In “Nouvelle Vague,” Richard Linklater (“The Before Trilogy” and “Boyhood”) has made a meticulous homage to Godard and his 1960 debut film “Breathless,” which stars Jean-Paul Belmondo (a cool, casual Aubry Dullin) and Jean Seberg (a tense Zoey Deutch with less charm than Seberg) as the doomed lovers.
The film breaks from narrative continuity, uses handheld cameras, non-linear editing, on-location shooting, and natural lighting to challenge traditional filmmaking conventions.
Linklater’s film contains images and scenes that skillfully copy Godard’s, and it provides credits in French. Still there are no unsettling jump cuts or any breaking of the fourth wall. It is also sweeter and lighter than Godard’s film.
In his career, Linklater has gone his own way (e.g., “Boyhood” and “The Before Trilogy”), creating films that are truly original and unconventional but less experimental than Godard.
The basic story for “Breathless,” written by Truffaut and Godard, is based on a sensational true-crime story about a tough guy who shoots a cop and acquires an American girlfriend on the run. He grabs at romance while he can, always aware that a cop killer’s days are numbered and bound by death.
All this is contained in Linklater’s treatment of Godard’s direction of “Breathless.” With this film, Linklater has created an homage to Godard and the New Wave as well. He views Godard as an ambitious, arrogant director who saw himself as a genius and listened to few people. But Godard was gifted and made a groundbreaking film without a script, and with the lines worked out on the day of the shooting. He also took time off during the hours he was supposed to be shooting to think.

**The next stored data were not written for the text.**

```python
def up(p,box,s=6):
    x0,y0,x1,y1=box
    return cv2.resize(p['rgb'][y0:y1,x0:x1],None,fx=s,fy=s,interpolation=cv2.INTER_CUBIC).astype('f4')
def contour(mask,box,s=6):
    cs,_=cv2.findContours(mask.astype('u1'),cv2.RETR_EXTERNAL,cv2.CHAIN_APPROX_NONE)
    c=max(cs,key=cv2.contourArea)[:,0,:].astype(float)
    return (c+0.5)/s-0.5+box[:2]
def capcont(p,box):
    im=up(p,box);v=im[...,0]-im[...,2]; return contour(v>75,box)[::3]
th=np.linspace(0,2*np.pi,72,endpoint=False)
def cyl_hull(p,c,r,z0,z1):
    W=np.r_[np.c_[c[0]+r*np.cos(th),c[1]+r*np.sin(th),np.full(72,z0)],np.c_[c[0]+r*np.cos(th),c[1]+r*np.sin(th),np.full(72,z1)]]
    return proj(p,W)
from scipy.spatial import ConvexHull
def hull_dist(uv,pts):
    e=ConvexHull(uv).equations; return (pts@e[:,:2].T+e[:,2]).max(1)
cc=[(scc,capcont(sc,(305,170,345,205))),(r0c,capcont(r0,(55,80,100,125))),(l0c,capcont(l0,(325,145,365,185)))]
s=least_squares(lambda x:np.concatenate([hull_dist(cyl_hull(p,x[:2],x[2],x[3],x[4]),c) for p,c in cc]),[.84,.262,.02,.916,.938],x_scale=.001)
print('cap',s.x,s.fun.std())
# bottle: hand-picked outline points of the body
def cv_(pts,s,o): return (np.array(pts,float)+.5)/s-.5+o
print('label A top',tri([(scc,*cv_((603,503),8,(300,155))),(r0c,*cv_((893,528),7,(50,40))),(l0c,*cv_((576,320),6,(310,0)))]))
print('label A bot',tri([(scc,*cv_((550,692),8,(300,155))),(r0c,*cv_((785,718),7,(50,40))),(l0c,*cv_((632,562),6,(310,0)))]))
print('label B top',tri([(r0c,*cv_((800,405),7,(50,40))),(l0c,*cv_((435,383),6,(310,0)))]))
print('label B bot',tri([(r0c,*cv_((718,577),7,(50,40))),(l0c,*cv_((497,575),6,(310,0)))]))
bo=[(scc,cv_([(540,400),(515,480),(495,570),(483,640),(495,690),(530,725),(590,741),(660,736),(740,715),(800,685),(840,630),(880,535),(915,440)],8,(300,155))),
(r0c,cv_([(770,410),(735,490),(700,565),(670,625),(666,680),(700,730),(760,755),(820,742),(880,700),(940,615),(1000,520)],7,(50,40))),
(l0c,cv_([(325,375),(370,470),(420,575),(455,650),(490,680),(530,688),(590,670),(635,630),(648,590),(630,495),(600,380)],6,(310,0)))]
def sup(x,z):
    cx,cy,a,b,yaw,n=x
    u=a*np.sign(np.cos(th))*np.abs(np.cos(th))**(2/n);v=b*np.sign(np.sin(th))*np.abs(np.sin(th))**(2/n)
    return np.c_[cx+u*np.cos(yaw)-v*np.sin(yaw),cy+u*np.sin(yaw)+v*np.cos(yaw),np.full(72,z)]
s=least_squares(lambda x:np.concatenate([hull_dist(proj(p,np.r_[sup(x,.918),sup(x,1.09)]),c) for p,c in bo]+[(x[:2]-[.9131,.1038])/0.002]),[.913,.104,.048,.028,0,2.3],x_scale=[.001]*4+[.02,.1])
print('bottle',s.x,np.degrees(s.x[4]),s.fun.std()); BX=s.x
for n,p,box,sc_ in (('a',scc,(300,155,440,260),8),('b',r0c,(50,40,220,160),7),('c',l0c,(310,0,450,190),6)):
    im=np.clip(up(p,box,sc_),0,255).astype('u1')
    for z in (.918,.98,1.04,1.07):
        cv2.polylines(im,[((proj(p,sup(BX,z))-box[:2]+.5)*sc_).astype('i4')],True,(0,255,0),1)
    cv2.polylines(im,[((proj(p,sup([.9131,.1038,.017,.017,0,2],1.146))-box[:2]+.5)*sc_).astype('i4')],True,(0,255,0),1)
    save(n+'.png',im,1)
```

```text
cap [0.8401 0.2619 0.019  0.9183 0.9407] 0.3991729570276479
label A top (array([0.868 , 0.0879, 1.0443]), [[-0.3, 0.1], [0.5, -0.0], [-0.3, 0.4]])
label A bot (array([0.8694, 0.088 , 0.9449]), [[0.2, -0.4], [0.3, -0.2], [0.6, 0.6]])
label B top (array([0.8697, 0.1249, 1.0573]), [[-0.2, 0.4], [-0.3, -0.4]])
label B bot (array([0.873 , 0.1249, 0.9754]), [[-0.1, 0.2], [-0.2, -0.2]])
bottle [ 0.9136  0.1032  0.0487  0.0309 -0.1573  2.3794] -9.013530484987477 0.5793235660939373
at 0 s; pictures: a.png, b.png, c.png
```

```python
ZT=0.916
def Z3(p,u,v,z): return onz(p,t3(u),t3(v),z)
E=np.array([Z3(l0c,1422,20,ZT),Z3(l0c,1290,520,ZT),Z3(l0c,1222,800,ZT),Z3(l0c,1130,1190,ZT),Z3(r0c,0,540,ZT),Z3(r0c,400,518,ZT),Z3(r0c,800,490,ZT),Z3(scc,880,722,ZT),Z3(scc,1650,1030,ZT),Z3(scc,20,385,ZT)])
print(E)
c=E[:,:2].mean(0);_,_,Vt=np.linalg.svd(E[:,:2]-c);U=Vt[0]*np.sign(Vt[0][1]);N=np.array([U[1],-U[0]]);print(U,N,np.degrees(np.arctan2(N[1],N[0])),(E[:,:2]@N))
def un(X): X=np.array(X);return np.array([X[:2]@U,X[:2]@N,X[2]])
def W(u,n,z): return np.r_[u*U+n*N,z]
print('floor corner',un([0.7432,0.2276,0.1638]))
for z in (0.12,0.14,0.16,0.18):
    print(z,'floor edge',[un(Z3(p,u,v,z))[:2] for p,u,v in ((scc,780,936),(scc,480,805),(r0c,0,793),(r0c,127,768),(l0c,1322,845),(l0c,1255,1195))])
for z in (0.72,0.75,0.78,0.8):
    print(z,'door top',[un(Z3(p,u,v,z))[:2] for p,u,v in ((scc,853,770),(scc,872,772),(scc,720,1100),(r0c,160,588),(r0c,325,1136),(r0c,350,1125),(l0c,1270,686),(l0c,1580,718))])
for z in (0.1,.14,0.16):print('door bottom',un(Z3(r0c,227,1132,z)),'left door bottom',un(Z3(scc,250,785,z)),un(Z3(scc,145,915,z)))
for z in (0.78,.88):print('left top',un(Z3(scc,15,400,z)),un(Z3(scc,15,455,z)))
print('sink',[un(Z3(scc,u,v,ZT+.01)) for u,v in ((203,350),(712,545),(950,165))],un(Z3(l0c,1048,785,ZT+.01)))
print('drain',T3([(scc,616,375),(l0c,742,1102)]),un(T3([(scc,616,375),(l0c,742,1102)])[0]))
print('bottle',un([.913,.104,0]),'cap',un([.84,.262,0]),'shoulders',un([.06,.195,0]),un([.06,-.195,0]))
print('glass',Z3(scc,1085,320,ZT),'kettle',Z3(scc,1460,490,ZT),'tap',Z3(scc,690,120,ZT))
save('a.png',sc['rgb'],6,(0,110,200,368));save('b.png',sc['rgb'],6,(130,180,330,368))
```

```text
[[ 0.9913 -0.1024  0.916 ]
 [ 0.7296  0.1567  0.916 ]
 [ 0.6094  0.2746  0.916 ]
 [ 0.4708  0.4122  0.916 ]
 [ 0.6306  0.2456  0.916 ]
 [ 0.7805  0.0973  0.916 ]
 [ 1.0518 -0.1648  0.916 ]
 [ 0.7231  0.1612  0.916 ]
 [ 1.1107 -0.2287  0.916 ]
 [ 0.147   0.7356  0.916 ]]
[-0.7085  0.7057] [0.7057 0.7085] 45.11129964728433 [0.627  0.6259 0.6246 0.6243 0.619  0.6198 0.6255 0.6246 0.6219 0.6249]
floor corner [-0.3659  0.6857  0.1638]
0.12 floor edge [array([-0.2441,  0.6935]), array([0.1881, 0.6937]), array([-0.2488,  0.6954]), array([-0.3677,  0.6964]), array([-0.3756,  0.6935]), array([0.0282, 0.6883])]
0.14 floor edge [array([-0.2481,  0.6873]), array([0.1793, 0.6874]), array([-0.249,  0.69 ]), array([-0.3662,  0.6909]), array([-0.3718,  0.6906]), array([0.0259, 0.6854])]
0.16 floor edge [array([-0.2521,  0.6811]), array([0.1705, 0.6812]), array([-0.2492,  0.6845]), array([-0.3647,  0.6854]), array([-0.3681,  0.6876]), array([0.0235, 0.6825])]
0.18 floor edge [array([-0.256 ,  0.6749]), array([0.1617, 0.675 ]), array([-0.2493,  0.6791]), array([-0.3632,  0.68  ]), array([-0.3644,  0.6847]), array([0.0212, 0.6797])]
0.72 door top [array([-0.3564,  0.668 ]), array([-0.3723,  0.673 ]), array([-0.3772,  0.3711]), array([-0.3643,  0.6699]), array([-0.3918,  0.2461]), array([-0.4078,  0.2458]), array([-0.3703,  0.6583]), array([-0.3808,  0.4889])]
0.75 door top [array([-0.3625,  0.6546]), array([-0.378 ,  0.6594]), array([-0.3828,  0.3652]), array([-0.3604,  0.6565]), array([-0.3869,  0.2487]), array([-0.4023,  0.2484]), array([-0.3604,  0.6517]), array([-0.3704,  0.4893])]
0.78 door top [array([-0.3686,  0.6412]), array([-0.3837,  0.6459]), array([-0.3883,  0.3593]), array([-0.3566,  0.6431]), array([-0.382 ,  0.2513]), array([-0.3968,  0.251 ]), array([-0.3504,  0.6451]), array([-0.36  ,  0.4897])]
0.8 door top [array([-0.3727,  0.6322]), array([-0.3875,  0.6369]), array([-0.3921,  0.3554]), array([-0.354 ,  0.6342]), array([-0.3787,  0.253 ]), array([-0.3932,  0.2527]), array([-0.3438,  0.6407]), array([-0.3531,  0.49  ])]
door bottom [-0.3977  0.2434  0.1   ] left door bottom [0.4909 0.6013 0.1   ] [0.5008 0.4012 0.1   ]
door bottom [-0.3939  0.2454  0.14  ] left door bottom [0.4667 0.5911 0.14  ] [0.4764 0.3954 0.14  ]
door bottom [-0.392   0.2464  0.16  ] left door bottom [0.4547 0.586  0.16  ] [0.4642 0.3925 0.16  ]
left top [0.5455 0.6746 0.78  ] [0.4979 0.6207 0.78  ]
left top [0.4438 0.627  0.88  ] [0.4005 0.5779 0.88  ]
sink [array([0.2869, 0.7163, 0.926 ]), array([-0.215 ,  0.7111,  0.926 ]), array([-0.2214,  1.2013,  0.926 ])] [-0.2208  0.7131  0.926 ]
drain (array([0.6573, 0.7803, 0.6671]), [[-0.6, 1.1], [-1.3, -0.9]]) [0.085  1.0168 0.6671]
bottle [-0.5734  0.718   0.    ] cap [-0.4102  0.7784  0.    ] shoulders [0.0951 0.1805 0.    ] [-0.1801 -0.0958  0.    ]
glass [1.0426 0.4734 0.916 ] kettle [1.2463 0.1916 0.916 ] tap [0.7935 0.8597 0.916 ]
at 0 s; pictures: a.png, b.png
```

Here, actor Guillaume Marbeck portrays a less dismissive Godard who is always filling his film with quotations and talks about “reality not being continuity” and claiming “to make films is to ask questions.” There are fights with his producer over money, and Seburg wants less chaos and a script to work from and keeps on threatening to quit. But the film is finally completed with the famous death scene where Belmondo’s last words are “disgusting.” And Seburg asks, “What’s disgusting?” The conclusion remains enigmatic, but still chilling.
If one expects a penetrating look at the main characters, one will be somewhat disappointed. This is a stylish, watchable homage that softens the hard edges of Godard but never sentimentalizes him.